First, the DeepXDE and NumPy (np) modules are imported:

import deepxde as dde
import numpy as np

We begin by defining a computational geometry. We can use a built-in class TimeDomain to define a time domain as follows

geom = dde.geometry.TimeDomain(0, 10)

Next, we express the ODE system:

def ode_system(x, y):
    y1, y2 = y[:, 0:1], y[:, 1:]
    dy1_x = dde.grad.jacobian(y, x, i=0)
    dy2_x = dde.grad.jacobian(y, x, i=1)
    return [dy1_x - y2, dy2_x + y1]

The first argument to ode_system is the network input, i.e., the \(t\)-coordinate, and here we represent it as x. The second argument to ode_system is the network output, which is a 2-dimensional vector where the first component(y[:, 0:1]) is \(y_1\) and the second component (y[:, 1:]) is \(y_2\).

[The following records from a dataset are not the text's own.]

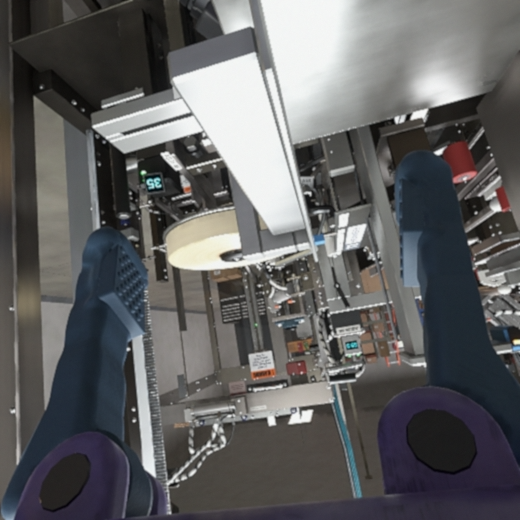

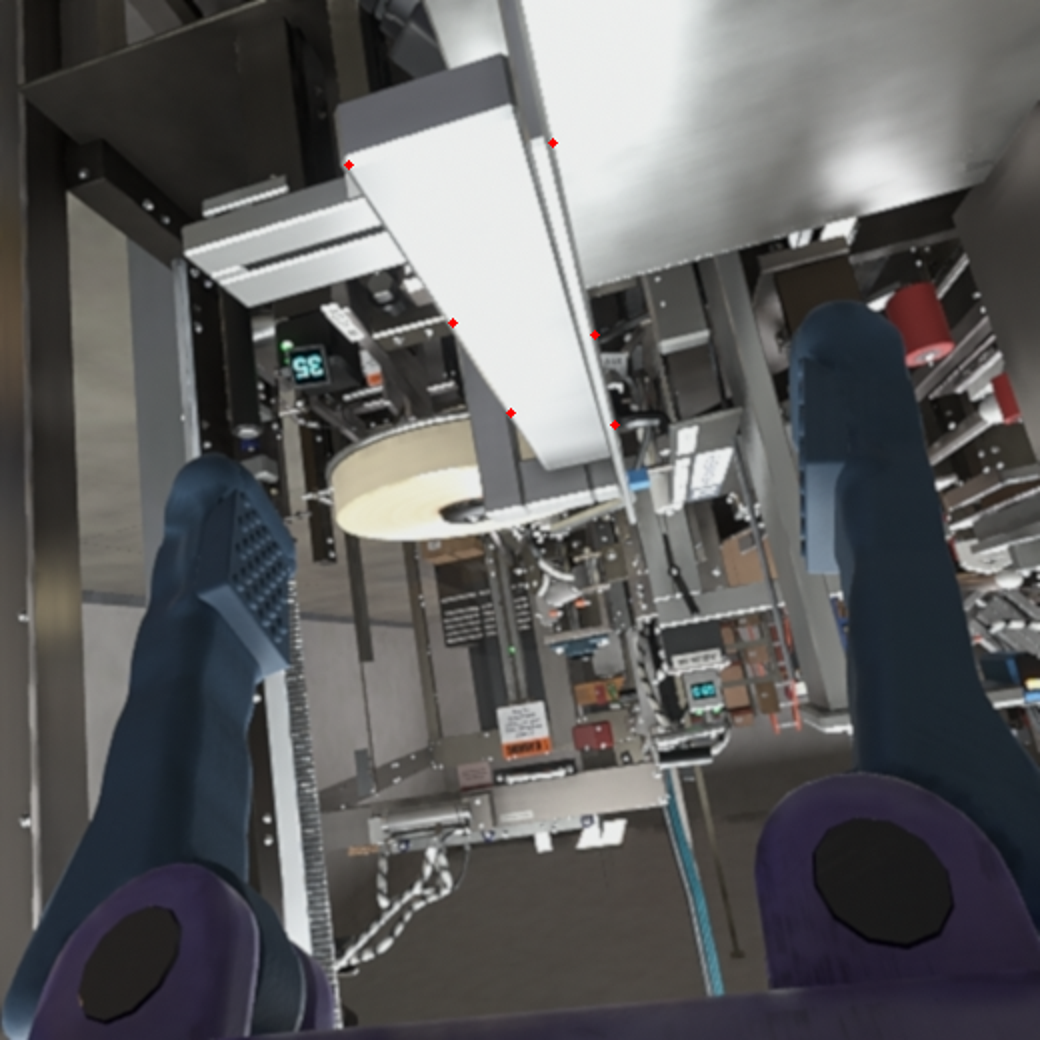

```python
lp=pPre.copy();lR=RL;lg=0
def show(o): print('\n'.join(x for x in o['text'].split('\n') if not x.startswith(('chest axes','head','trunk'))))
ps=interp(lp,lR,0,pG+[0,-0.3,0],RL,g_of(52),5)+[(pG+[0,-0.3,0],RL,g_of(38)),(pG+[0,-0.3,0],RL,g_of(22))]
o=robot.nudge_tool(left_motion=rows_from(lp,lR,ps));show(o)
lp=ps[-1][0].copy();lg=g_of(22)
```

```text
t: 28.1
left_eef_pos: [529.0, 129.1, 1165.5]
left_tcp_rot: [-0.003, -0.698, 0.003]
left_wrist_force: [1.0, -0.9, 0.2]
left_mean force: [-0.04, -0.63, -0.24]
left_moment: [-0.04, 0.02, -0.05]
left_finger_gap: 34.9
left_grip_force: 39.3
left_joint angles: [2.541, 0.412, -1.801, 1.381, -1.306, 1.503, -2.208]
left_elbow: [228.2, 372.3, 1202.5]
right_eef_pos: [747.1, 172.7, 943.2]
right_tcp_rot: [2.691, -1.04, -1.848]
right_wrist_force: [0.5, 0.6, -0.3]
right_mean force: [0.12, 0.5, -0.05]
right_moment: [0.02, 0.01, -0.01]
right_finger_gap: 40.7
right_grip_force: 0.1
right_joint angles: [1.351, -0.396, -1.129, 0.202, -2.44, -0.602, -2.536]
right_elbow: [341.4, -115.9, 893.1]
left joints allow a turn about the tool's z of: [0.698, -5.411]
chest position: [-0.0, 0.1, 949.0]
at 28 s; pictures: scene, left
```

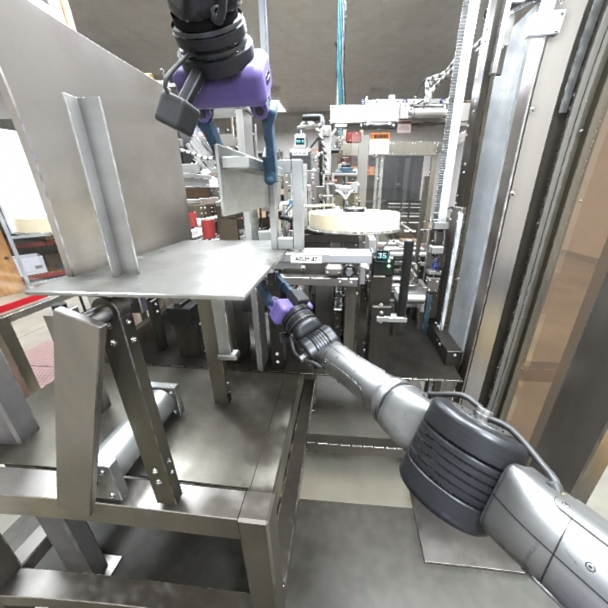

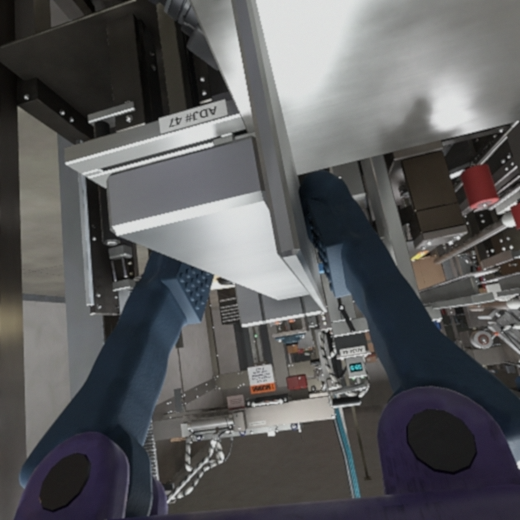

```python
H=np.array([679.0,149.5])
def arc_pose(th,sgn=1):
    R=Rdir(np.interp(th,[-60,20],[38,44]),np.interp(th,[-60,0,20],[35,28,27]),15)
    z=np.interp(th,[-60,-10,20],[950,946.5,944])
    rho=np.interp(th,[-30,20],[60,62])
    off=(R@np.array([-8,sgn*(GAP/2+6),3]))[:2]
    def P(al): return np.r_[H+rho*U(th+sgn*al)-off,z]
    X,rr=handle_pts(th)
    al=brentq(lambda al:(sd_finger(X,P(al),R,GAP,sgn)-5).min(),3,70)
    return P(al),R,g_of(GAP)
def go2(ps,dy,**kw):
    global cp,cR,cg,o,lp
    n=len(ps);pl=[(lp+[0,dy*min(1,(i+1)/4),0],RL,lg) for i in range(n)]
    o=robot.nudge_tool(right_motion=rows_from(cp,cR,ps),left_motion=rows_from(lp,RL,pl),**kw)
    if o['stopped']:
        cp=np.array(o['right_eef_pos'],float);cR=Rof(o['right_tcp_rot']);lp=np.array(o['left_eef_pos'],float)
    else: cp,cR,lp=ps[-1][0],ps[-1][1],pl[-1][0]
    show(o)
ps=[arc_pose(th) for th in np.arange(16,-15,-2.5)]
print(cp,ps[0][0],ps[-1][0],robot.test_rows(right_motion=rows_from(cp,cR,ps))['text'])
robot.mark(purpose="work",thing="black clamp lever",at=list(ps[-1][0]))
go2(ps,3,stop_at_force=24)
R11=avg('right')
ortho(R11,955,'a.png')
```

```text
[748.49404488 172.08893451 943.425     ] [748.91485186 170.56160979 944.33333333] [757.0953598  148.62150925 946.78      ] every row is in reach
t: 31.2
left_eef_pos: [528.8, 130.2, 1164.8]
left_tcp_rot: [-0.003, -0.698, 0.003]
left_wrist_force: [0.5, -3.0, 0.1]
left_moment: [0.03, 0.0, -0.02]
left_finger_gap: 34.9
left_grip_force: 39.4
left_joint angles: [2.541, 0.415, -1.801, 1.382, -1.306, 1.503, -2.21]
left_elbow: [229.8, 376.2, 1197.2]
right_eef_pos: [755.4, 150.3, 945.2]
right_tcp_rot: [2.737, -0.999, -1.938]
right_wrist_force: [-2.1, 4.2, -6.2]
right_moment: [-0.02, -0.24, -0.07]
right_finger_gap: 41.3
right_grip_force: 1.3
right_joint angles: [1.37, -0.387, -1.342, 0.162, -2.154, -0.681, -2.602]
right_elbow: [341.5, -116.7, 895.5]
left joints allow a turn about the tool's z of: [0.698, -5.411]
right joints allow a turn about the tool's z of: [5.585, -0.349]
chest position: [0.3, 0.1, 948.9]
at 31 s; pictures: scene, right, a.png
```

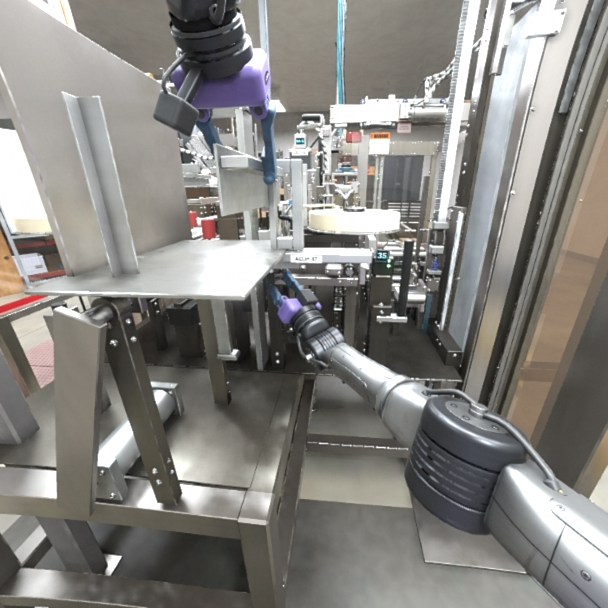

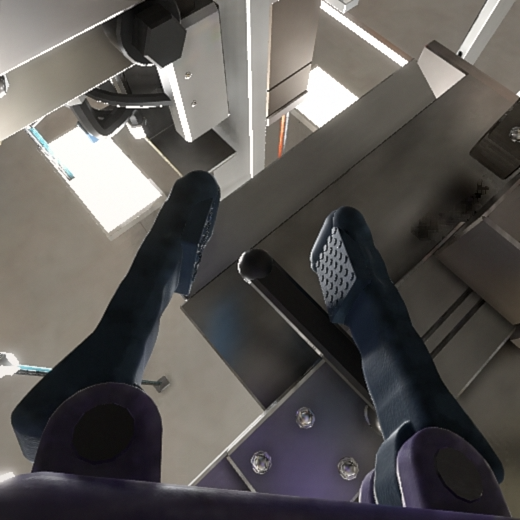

Next, we consider the initial condition. We need to implement a function, which should return True for points inside the subdomain and False for the points outside. In our case, the point \(t\) of the initial condition is \(t = 0\). (Note that because of rounding-off errors, it is often wise to use dde.utils.isclose to test whether two floating point values are equivalent.)

def boundary(x, on_initial):
    return dde.utils.isclose(x[0], 0)

The argument x to boundary is the network input and is a \(d\)-dim vector, where \(d\) is the dimension and \(d=1\) in this case. To facilitate the implementation of boundary, a boolean on_initial is used as the second argument. If the point \(t = 0\), then on_initial is True, otherwise, on_initial is False. Thus, we can also define boundary in a simpler way:

def boundary(_, on_initial):
    return on_initial

Then the initial conditions are specified using the computational domain, initial function and boundary. The argument component refers to if this IC is for the first component or the second component.

ic1 = dde.icbc.IC(geom, lambda x: 0, boundary, component=0)
ic2 = dde.icbc.IC(geom, lambda x: 1, boundary, component=1)

Now, we have specified the geometry, ODEs, and initial conditions. Since PDE is also an ODE solver, we then define the ODE problem as

data = dde.data.PDE(geom, ode_system, [ic1, ic2], 35, 2, solution=func, num_test=100)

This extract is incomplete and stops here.